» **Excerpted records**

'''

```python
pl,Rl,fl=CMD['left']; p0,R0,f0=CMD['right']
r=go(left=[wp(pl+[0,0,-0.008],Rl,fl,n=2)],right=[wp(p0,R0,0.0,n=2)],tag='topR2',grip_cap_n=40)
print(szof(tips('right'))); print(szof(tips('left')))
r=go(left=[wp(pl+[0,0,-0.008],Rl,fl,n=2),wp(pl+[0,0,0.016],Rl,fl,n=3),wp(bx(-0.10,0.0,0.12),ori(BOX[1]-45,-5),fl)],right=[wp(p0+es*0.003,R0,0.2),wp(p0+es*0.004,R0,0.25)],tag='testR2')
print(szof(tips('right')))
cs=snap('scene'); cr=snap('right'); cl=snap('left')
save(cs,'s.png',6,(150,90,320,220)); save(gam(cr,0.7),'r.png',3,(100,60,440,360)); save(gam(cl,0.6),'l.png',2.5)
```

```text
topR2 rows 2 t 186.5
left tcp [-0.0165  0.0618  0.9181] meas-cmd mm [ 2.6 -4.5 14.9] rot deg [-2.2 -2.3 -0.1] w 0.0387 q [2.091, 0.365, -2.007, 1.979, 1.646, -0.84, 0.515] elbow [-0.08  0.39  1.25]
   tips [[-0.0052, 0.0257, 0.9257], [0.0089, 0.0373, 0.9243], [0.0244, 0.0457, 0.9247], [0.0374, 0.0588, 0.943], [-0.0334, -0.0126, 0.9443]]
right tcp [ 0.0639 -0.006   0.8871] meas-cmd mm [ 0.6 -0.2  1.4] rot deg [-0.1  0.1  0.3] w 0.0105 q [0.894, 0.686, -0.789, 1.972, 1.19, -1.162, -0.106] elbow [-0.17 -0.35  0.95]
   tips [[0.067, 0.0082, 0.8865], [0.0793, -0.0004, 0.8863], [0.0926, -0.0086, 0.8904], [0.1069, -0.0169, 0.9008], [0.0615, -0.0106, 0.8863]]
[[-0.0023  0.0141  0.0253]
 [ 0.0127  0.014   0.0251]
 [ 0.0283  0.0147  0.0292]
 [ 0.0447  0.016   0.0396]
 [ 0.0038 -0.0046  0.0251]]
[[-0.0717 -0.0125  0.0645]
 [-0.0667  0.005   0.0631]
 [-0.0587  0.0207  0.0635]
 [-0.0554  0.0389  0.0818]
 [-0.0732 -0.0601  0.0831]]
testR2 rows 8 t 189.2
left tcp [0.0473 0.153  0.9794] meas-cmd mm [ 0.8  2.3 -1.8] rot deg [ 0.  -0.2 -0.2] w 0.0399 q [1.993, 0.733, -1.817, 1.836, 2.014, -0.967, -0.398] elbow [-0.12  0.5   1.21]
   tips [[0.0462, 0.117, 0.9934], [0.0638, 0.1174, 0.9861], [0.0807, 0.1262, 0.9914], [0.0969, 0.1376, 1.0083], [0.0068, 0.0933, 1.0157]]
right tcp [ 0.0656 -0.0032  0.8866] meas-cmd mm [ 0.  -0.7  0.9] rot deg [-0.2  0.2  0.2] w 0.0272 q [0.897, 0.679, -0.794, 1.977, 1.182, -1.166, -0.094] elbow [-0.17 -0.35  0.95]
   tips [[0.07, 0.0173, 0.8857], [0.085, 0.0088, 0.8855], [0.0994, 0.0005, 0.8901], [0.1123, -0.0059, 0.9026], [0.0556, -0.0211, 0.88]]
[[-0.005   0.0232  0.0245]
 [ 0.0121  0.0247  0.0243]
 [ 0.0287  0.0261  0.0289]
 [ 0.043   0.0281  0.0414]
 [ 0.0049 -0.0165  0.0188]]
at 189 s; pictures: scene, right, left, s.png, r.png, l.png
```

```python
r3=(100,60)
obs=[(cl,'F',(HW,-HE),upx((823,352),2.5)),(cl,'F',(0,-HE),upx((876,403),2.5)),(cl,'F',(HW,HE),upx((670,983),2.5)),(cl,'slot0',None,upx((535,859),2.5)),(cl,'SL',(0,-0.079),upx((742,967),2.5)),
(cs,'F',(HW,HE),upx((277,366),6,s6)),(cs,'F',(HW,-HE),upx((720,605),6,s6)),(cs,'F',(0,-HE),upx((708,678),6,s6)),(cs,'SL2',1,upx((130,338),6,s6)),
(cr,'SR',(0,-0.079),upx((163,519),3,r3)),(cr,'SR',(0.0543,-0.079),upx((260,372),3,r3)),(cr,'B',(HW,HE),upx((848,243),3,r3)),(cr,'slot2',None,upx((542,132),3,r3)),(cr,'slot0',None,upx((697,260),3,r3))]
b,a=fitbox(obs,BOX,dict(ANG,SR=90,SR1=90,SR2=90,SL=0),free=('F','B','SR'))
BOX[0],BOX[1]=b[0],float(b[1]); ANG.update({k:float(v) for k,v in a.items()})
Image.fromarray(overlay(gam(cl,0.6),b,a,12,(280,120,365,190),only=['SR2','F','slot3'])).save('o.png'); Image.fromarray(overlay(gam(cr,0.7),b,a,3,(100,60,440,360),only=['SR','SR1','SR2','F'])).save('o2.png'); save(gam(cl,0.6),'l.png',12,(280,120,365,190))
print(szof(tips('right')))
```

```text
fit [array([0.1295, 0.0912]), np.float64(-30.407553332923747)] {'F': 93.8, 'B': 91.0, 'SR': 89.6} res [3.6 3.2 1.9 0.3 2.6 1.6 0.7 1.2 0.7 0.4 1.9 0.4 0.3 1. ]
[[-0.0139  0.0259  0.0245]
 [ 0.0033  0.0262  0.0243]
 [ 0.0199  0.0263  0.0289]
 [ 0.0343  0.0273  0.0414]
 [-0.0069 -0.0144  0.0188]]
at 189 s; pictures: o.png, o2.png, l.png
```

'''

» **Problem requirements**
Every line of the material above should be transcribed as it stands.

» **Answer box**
```python
pl,Rl,fl=CMD['left']; p0,R0,f0=CMD['right']
r=go(left=[wp(pl+[0,0,-0.008],Rl,fl,n=2)],right=[wp(p0,R0,0.0,n=2)],tag='topR2',grip_cap_n=40)
print(szof(tips('right'))); print(szof(tips('left')))
r=go(left=[wp(pl+[0,0,-0.008],Rl,fl,n=2),wp(pl+[0,0,0.016],Rl,fl,n=3),wp(bx(-0.10,0.0,0.12),ori(BOX[1]-45,-5),fl)],right=[wp(p0+es*0.003,R0,0.2),wp(p0+es*0.004,R0,0.25)],tag='testR2')
print(szof(tips('right')))
cs=snap('scene'); cr=snap('right'); cl=snap('left')
save(cs,'s.png',6,(150,90,320,220)); save(gam(cr,0.7),'r.png',3,(100,60,440,360)); save(gam(cl,0.6),'l.png',2.5)
```

```text
topR2 rows 2 t 186.5
left tcp [-0.0165  0.0618  0.9181] meas-cmd mm [ 2.6 -4.5 14.9] rot deg [-2.2 -2.3 -0.1] w 0.0387 q [2.091, 0.365, -2.007, 1.979, 1.646, -0.84, 0.515] elbow [-0.08  0.39  1.25]
   tips [[-0.0052, 0.0257, 0.9257], [0.0089, 0.0373, 0.9243], [0.0244, 0.0457, 0.9247], [0.0374, 0.0588, 0.943], [-0.0334, -0.0126, 0.9443]]
right tcp [ 0.0639 -0.006   0.8871] meas-cmd mm [ 0.6 -0.2  1.4] rot deg [-0.1  0.1  0.3] w 0.0105 q [0.894, 0.686, -0.789, 1.972, 1.19, -1.162, -0.106] elbow [-0.17 -0.35  0.95]
   tips [[0.067, 0.0082, 0.8865], [0.0793, -0.0004, 0.8863], [0.0926, -0.0086, 0.8904], [0.1069, -0.0169, 0.9008], [0.0615, -0.0106, 0.8863]]
[[-0.0023  0.0141  0.0253]
 [ 0.0127  0.014   0.0251]
 [ 0.0283  0.0147  0.0292]
 [ 0.0447  0.016   0.0396]
 [ 0.0038 -0.0046  0.0251]]
[[-0.0717 -0.0125  0.0645]
 [-0.0667  0.005   0.0631]
 [-0.0587  0.0207  0.0635]
 [-0.0554  0.0389  0.0818]
 [-0.0732 -0.0601  0.0831]]
testR2 rows 8 t 189.2
left tcp [0.0473 0.153  0.9794] meas-cmd mm [ 0.8  2.3 -1.8] rot deg [ 0.  -0.2 -0.2] w 0.0399 q [1.993, 0.733, -1.817, 1.836, 2.014, -0.967, -0.398] elbow [-0.12  0.5   1.21]
   tips [[0.0462, 0.117, 0.9934], [0.0638, 0.1174, 0.9861], [0.0807, 0.1262, 0.9914], [0.0969, 0.1376, 1.0083], [0.0068, 0.0933, 1.0157]]
right tcp [ 0.0656 -0.0032  0.8866] meas-cmd mm [ 0.  -0.7  0.9] rot deg [-0.2  0.2  0.2] w 0.0272 q [0.897, 0.679, -0.794, 1.977, 1.182, -1.166, -0.094] elbow [-0.17 -0.35  0.95]
   tips [[0.07, 0.0173, 0.8857], [0.085, 0.0088, 0.8855], [0.0994, 0.0005, 0.8901], [0.1123, -0.0059, 0.9026], [0.0556, -0.0211, 0.88]]
[[-0.005   0.0232  0.0245]
 [ 0.0121  0.0247  0.0243]
 [ 0.0287  0.0261  0.0289]
 [ 0.043   0.0281  0.0414]
 [ 0.0049 -0.0165  0.0188]]
at 189 s; pictures: scene, right, left, s.png, r.png, l.png
```

```python
r3=(100,60)
obs=[(cl,'F',(HW,-HE),upx((823,352),2.5)),(cl,'F',(0,-HE),upx((876,403),2.5)),(cl,'F',(HW,HE),upx((670,983),2.5)),(cl,'slot0',None,upx((535,859),2.5)),(cl,'SL',(0,-0.079),upx((742,967),2.5)),
(cs,'F',(HW,HE),upx((277,366),6,s6)),(cs,'F',(HW,-HE),upx((720,605),6,s6)),(cs,'F',(0,-HE),upx((708,678),6,s6)),(cs,'SL2',1,upx((130,338),6,s6)),
(cr,'SR',(0,-0.079),upx((163,519),3,r3)),(cr,'SR',(0.0543,-0.079),upx((260,372),3,r3)),(cr,'B',(HW,HE),upx((848,243),3,r3)),(cr,'slot2',None,upx((542,132),3,r3)),(cr,'slot0',None,upx((697,260),3,r3))]
b,a=fitbox(obs,BOX,dict(ANG,SR=90,SR1=90,SR2=90,SL=0),free=('F','B','SR'))
BOX[0],BOX[1]=b[0],float(b[1]); ANG.update({k:float(v) for k,v in a.items()})
Image.fromarray(overlay(gam(cl,0.6),b,a,12,(280,120,365,190),only=['SR2','F','slot3'])).save('o.png'); Image.fromarray(overlay(gam(cr,0.7),b,a,3,(100,60,440,360),only=['SR','SR1','SR2','F'])).save('o2.png'); save(gam(cl,0.6),'l.png',12,(280,120,365,190))
print(szof(tips('right')))
```

```text
fit [array([0.1295, 0.0912]), np.float64(-30.407553332923747)] {'F': 93.8, 'B': 91.0, 'SR': 89.6} res [3.6 3.2 1.9 0.3 2.6 1.6 0.7 1.2 0.7 0.4 1.9 0.4 0.3 1. ]
[[-0.0139  0.0259  0.0245]
 [ 0.0033  0.0262  0.0243]
 [ 0.0199  0.0263  0.0289]
 [ 0.0343  0.0273  0.0414]
 [-0.0069 -0.0144  0.0188]]
at 189 s; pictures: o.png, o2.png, l.png
```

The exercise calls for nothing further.